De vez en cuando le enviaba cartas a su hermana contándole muchas cosas que ella no se imaginaria jamas como los juguetes y hermosos vestidos de Heidi, lujos que Jane jamas pudo tener. Desde niña vestía con unos modestos hábitos viejos. En ellas también plasmaba sus inconformidades y preguntas, sus dolores y nostalgias y prometía que un día volvería a Italia, convertido en marques, a sacarlas a ambas del convento y hacerles una casa con capilla donde ella podría rezar cómodamente, vivir bien y usar miles de vestidos de princesa. Dejo de escribirlas a falta de respuestas, pensando equivocadamente que ella jamás las recibía, sin saber que ella con mucho anhelo las guardaba debajo de su cama.
Para sus dieciséis, Alec era un joven codiciado entre las jovencitas bobaliconas de España. Era también el más destacado entre los primos Vulturi por su inteligencia, dedicación y amor al arte. Aro tenía muchos planes para él. Sus tutores le auguraban muy buenas cosas. Y el mismo tenia aspiraciones, lo cual lo ayudaba mucho.

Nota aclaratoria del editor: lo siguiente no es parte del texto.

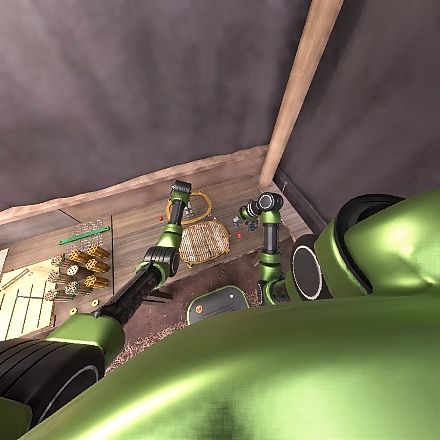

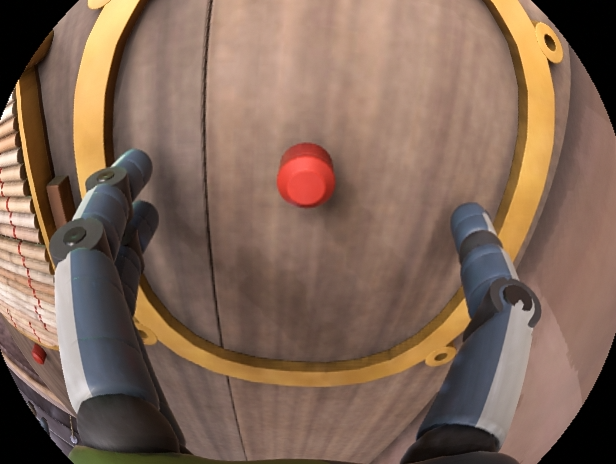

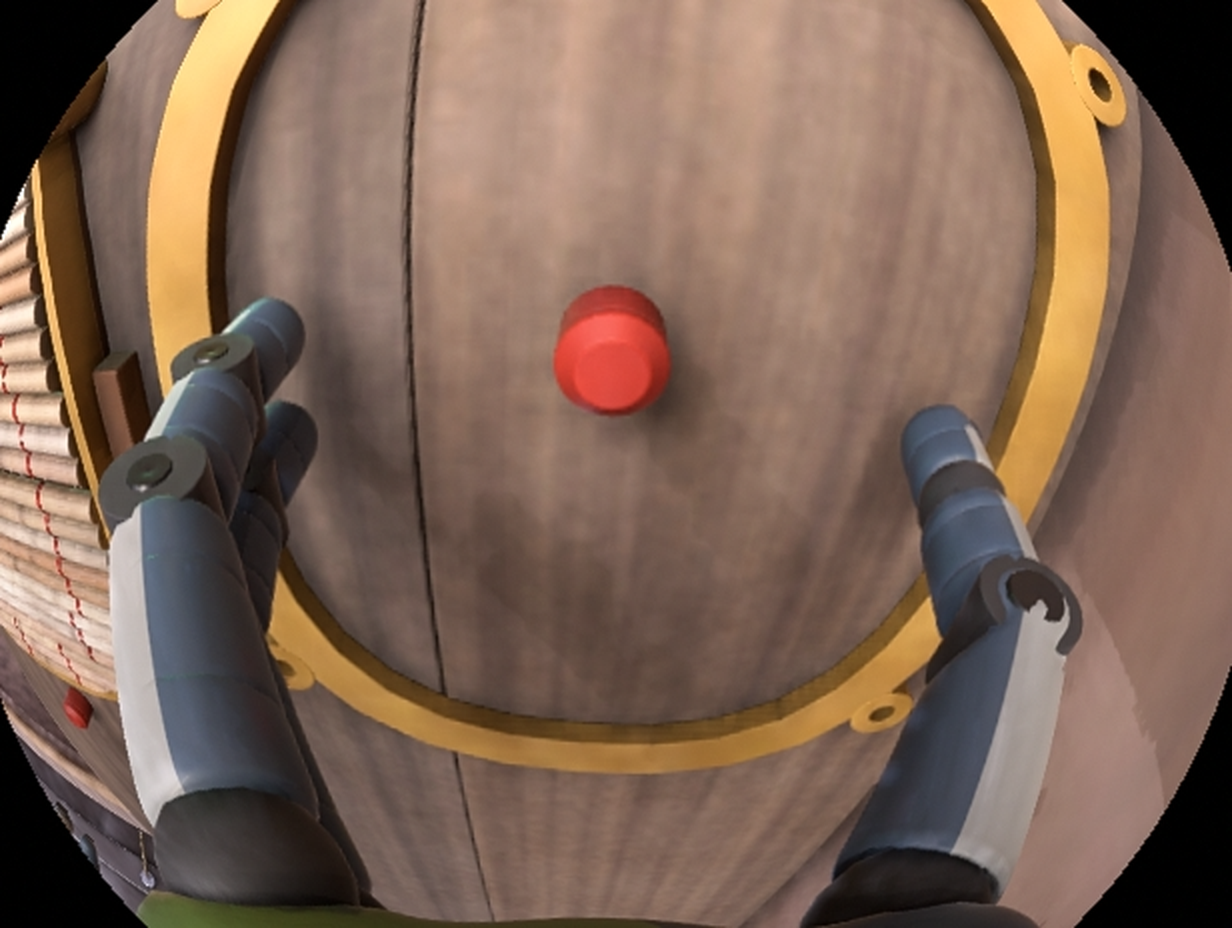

Pero todo eso, los planes, los sueños, los augurios y aspiraciones fueron corrompidos por aquella fiebre americana que estaba picándole las venas a cada español. Si antes sus tutores lo elogiaban diciéndole cosas como "eres un buen muchacho, muy inteligente, seguro que el señor Aro te concederá su herencia con los ojos cerrados" ahora eran así: "Muy inteligente muchacho, seguro harás una enorme fortuna en América". Alec se cansaba de eso. En cada lugar solo se hablaba de los enormes contenedores abarrotados de barras de oro que habían llegado de América. Todos comentaban que cada siete de diez españoles iba a hacer fortuna; se decía que el oro crecía en los arboles y que los indios eran tan fáciles de someter que uno volvería en cuestión de meses con los bolsillos llenos.
Y fue ahí cuando los tres hermanos Vulturi, empujados por la codicia y el convencimiento de sus esposas, partieron a las Américas en el año 1540 en un enorme barco solo para ellos. Alec acompañó a su padre, sin saber que aquel viaje lo cambiaria para siempre.